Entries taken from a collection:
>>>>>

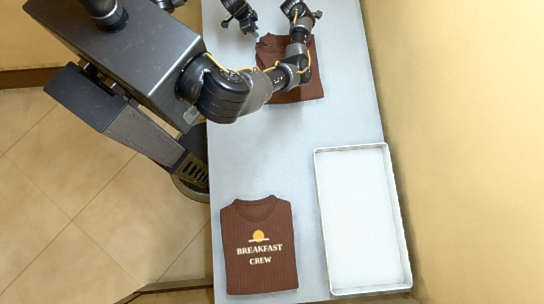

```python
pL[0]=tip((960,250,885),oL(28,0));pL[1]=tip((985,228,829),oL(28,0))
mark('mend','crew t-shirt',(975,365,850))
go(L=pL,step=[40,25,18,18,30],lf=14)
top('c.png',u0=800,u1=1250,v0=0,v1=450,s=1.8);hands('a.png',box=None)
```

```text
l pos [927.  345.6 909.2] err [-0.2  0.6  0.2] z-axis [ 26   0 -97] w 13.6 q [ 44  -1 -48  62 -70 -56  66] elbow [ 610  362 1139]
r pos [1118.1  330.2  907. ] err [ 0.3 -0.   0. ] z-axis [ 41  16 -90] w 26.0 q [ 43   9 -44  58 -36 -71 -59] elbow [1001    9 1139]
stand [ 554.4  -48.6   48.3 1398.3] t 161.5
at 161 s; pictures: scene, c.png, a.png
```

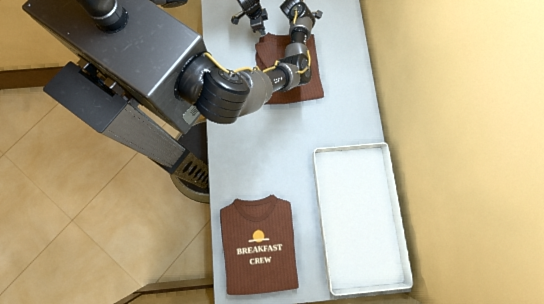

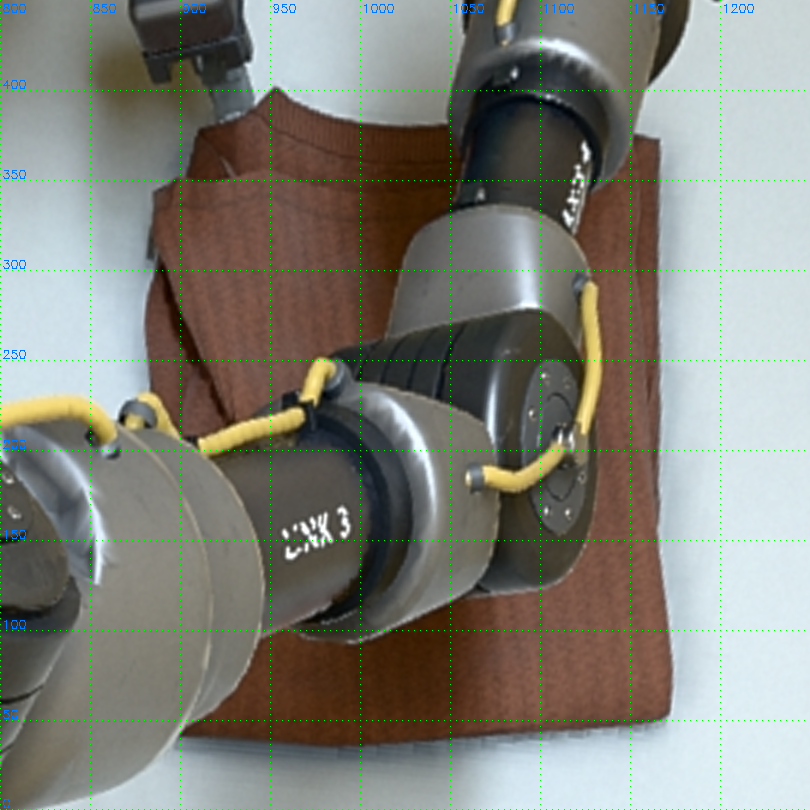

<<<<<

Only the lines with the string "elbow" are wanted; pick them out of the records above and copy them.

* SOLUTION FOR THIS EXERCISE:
l pos [927.  345.6 909.2] err [-0.2  0.6  0.2] z-axis [ 26   0 -97] w 13.6 q [ 44  -1 -48  62 -70 -56  66] elbow [ 610  362 1139]
r pos [1118.1  330.2  907. ] err [ 0.3 -0.   0. ] z-axis [ 41  16 -90] w 26.0 q [ 43   9 -44  58 -36 -71 -59] elbow [1001    9 1139]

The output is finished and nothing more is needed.